Given Japan’s liquid government debt market, and that it is the world’s third-largest economy, exposure to its national bonds will likely not be jeopardized in terms of ability to pay debt service. With regard to other government debt, such as that of the prefectures, it is possible that Japan’s central government also will assist financially with respect to the debt of regional and local governments severely affected by the disaster. Standard & Poor’s research states that Japan’s “current system supports the credit quality of municipalities, [but] it does not ensure timeliness of debt payments. In addition, it lacks a legal framework that allows the central government to take prompt corrective action before fiscal reconstruction is undertaken.” 

Corporate Bond Exposure

Greater uncertainty lies with insurance company exposure to Japanese corporate bonds. Some issuers might benefit from being part of U.S., international or even nationally diversified entities. Others, however, might be materially negatively impacted because of their specific industry sector. For example, the Japanese insurance industry is expected to incur losses depending on the types of coverage provided and reinsurance programs.  Recent estimates suggest insured losses of $15 billion to $35 billion, which do not yet include losses resulting from the tsunami. According to Moody’s, additional industries that will likely be negatively affected include power utility companies, regional banks operating in the three prefectures most affected and the transportation industry (particularly railroad).

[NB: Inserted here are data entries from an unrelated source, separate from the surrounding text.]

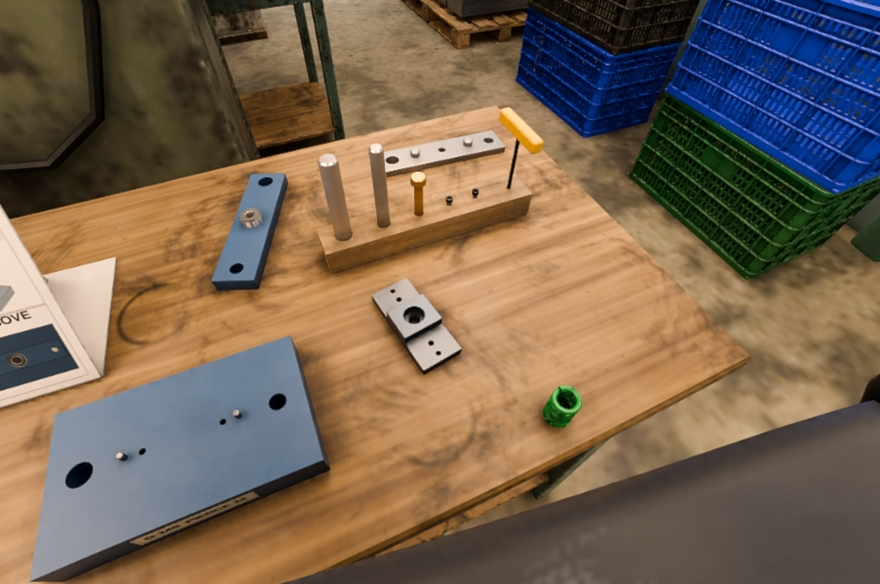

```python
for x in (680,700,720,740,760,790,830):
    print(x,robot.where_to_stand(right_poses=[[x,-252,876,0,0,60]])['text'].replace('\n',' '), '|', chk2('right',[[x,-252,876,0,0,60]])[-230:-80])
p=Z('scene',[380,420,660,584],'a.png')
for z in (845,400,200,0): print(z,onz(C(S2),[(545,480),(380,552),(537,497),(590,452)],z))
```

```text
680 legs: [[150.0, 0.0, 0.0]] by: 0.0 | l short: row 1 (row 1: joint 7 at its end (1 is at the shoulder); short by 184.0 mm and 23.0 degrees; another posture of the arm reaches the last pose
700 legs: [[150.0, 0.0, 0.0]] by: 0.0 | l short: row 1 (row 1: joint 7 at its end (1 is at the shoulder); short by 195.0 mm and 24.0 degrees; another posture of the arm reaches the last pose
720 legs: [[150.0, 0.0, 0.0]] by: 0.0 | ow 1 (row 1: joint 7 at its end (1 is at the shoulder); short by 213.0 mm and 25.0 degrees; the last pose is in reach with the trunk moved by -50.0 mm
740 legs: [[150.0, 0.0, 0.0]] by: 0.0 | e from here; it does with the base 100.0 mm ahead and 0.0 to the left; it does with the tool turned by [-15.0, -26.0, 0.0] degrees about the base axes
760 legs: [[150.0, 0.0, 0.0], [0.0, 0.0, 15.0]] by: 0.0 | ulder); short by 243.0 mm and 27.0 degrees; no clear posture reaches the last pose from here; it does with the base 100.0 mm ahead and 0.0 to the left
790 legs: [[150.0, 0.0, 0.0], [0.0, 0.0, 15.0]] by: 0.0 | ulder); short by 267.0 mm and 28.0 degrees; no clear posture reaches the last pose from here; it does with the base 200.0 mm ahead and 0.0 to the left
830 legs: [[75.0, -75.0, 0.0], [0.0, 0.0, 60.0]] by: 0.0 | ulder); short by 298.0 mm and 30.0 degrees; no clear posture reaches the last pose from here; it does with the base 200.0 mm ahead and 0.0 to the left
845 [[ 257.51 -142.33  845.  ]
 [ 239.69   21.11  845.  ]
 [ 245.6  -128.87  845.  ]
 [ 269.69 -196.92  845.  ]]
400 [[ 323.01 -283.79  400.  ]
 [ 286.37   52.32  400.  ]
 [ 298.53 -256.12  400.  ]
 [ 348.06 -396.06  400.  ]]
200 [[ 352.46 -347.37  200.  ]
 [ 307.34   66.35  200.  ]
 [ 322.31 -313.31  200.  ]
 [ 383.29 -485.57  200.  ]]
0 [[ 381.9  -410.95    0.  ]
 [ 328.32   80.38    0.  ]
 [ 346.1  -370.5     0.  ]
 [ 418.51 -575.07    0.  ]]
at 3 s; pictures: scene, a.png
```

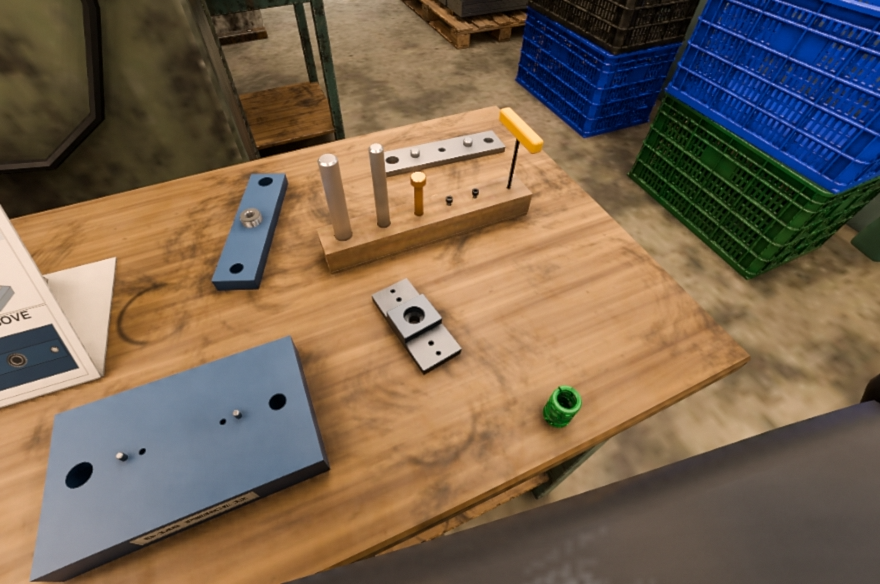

On average, as of year-end 2010, the market value of insurance companies’ total exposure to Japanese-domiciled bonds was 103.5% of par. This included Japanese national government bonds, political subdivisions and agencies. For corporate bond exposure only, the market value was slightly less, at 102.8% of par, as of year-end 2010. As of March 17, 2011, the market value for approximately 80% of the same year-end 2010 corporate bond portfolio (that is, for those corporate bonds whose prices were available), increased to 105.3% of par.

The largest three corporate bond concentrations as of year-end 2010 included Tokyo Electric Power at $808.8 million (book/adjusted carrying value), followed by Bank of Tokyo Mitsubishi ($632.0 million) and Sumitomo Trust and Bank ($629.7 million). Altogether, they represent approximately 16% of the corporate bond exposure. Given the size and diversity of the two aforementioned banks, exposure within the corporate bond portfolio might not significantly be at risk. However, exposure to power companies should be monitored carefully, as it is an industry that could be negatively impacted by the dual disaster. While some of Tokyo Electric Power Company’s facilities have been severely damaged, Japanese government officials have taken charge of the Tokyo Electric Power Company in an effort to control the nuclear crisis. The Japanese government also has amassed a team to help restore power to Japan, even amid the threat of radiation exposure.

Small Equity Exposure

Insurance companies had exposure to approximately $1.7 billion in Japanese common stocks, which represented 3.7% of total investments, as of year-end 2010. The common stock portfolio was relatively diversified, with the largest holding, Toyota Motor Corp., representing $75.3 million of the common stock exposure, or approximately 4%, followed by $70.5 million in Daiwa Securities Group and $44.2 million in Canon Inc.